A. 1. Kebijakan yang dirasa berhubungan dengan mahasiswa perlu disosialisasikan kepada mahasiswa terutama melaui web unpad.  Web Unpad harus dibuat semenarik mungkin supaya banyak dikunjungi oleh civitas academica Unpad.

2. Posisi MWA unsur mahasiswa harus menunggu SOTK dan Statuta PTN BH selesai, sehingga kita bisa melihat posisi dari mahasiswa seperti apa.

3. Komunikasi dengan mahasiswa bisa dilakukan melalui jejaring sosial seperti WhatsApp dan apabila memungkinkan dan dirasa diperlukan bisa dilakukan pertemuan.  Yang penting masalah yang mahasiswa punya bisa tersampaikan secara cepat kepada rektor.

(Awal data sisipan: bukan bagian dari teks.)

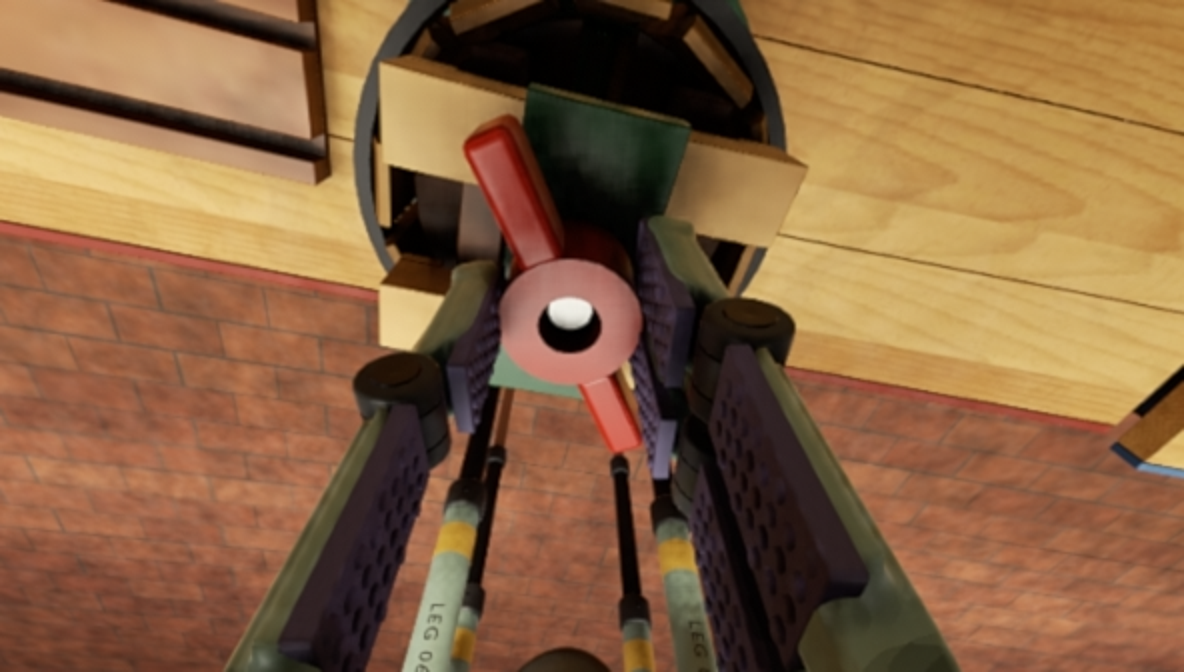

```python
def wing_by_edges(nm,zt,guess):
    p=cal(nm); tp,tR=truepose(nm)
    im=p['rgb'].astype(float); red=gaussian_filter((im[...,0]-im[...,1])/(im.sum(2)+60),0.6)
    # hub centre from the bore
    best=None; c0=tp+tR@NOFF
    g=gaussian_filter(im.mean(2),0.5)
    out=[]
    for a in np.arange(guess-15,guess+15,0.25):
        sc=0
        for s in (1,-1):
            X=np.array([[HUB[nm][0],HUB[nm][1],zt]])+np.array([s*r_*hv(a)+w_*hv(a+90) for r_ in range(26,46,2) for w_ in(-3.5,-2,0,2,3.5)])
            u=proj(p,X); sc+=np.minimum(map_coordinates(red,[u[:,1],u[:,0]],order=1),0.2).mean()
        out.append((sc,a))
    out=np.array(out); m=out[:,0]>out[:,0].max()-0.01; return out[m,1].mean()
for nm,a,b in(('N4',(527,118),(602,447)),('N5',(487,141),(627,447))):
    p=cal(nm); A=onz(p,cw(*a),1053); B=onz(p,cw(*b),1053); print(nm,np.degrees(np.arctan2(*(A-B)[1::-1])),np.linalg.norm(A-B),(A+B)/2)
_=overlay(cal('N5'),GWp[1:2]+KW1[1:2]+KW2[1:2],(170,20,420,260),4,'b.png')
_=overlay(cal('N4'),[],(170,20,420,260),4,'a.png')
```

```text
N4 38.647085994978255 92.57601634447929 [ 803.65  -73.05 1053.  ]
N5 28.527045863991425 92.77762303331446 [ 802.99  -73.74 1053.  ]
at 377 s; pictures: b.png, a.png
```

Q. Irvan: “Akankah ada penghargaan berupa konversi nilai matkul terkait bagi mahasiswa yang berhasil masuk Pimnas dalam ajang PKM? Begitu juga dengan PHBD Dikti yang cukup meningkatkan IKK fakultas dan universitas. Universitas besar seperti ITS, IPB dan UB menerapkan hal yang sama dan berhasil juara. Terima kasih.” https://twitter.com/rvn_irvan/status/556768716512169985

A. Saya sependapat dengan anda bahwa prestasi mahasiswa yang membawa nama universitas pantas mendapatkan reward/penghargaan dari Universitas.  Diperlukan suatu SOP atau aturan yang jelas tentang bentuk bentuk penghargaan seperti apa untuk berbagai klasifikasi prestasi mahasiswa.  Salah satu bentuk penghargaan adalah konversi nilai.  Akan dibuat berbagai aturan bentuk reward misalnya mahasiswa memenangkan perlombaan level dunia, regional dan nasional.

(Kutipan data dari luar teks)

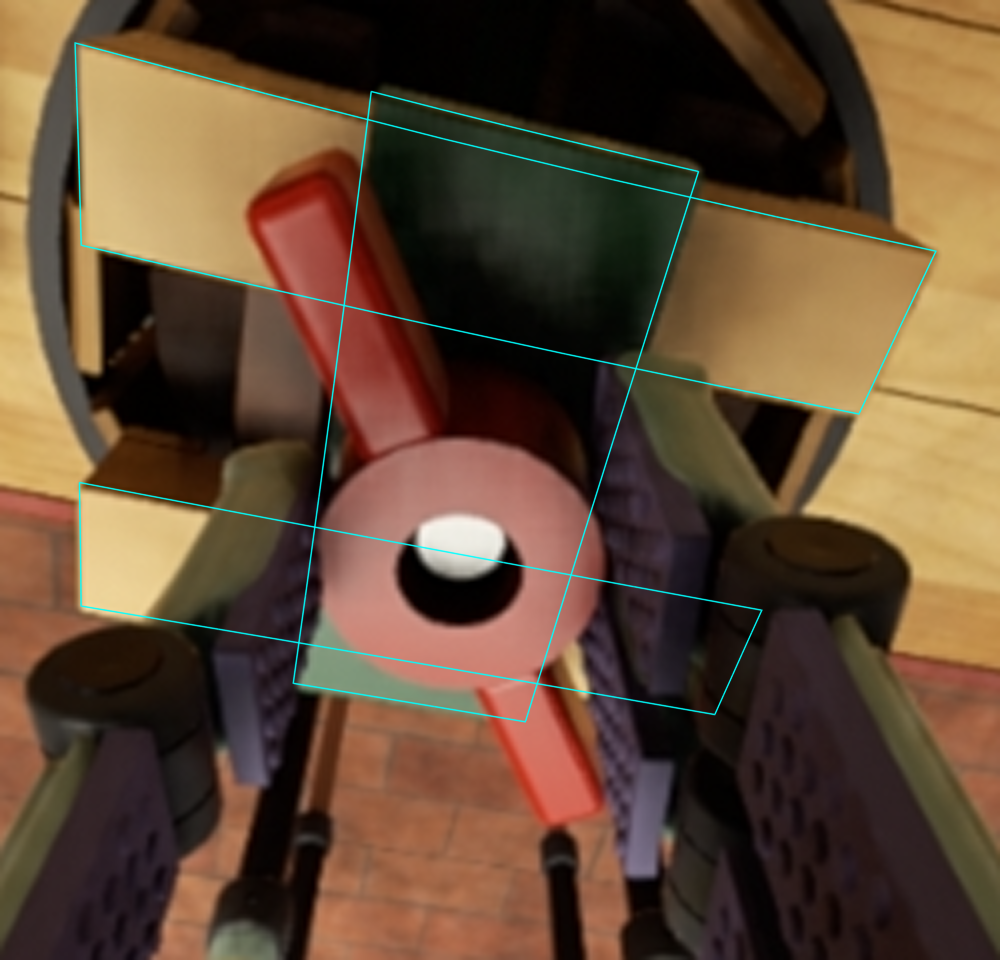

Q. Mursalin: “Target utama (pencapaian) bapak/ibu calon rektor nanti ketika jadi rektor apa untuk Unpad?”

A. Tema saya jadi rektor adalah Entreprenership university, yaitu menjadikan alumni Unpad bukan saja sebagai pencari kerja tetapi menjadi pencipta lapangan kerja.  Peningkatan rangking universitas baik versi webometric, Q stars dan THES juga akan diperbaiki dengan berbagai program yang sudah saya tulis di program kerja saya.

Q. Febri: “Bagaimana agar menjamin bahwa para tenaga kependidikan dan dosen bekerja tidak hanya sekedar ‘menitipkan perut’? Dengan sistem pembayaran yang ‘dikomuniskan’ = sama rata sama rasa, bagaimana hak dan kewajiban dipenuhi? Karena Unpad menjual jasa pendidikan, apa tips dan trik dalam peningkatan pelayanan terhadap mahasiswa?

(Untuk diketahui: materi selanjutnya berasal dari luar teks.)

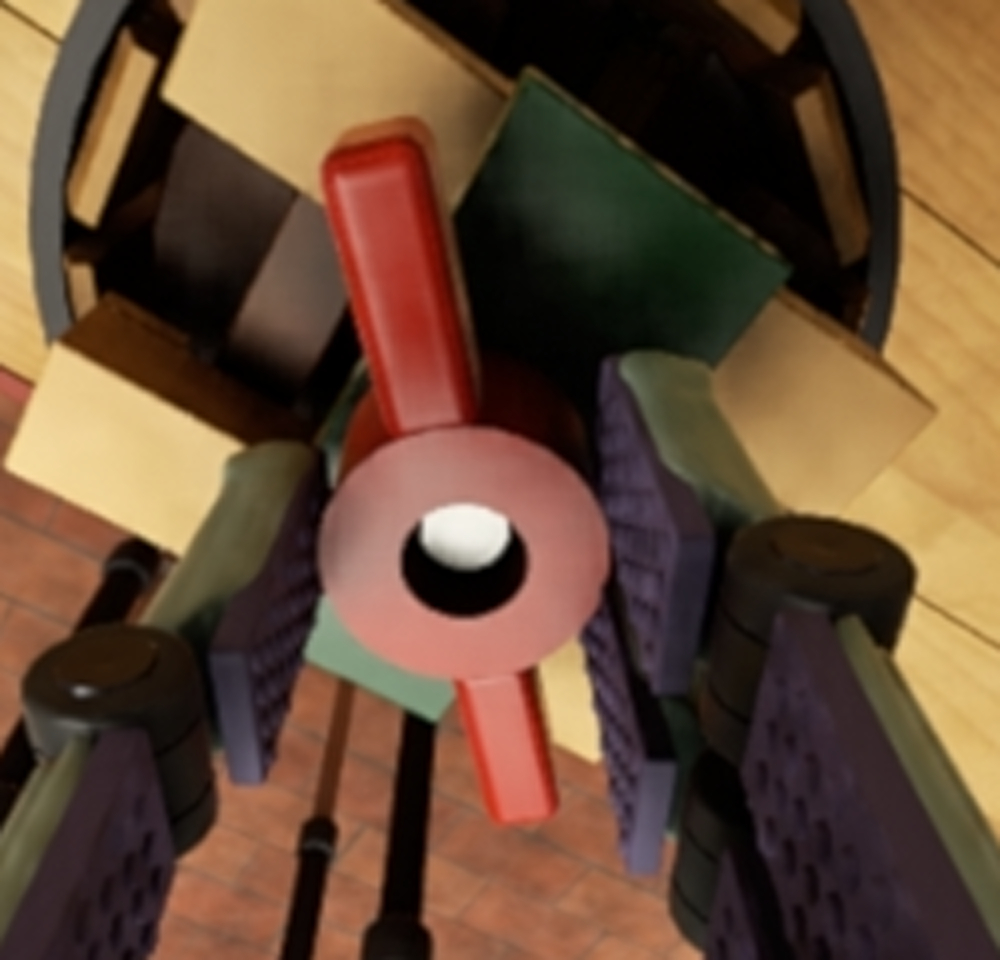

Dalam PTN BH ini Unpad berhak mengangkat dan memberhentikan baik dosen maupun tenaga kependidikan.  Kita akan coba lakukan berbagai pelatihan dengan tujuan untuk meningkatkan profesionalitas dosen dan tenaga akademik.  Pada era renumerasi ini akan kelihatan mana dosen atau tenaga kependidikan yang mempunyai kinerja baik dan mana yang tidak.
Standar pelayanan terhadap mahasiswa di semua fakultas harus sama dan saya akan buat standar layanan minimal seperti apa dan dengan berjalannya waktu standar layanan akan menjadi maksimal pada saat akhir jabatan rektor pada tahun 2019.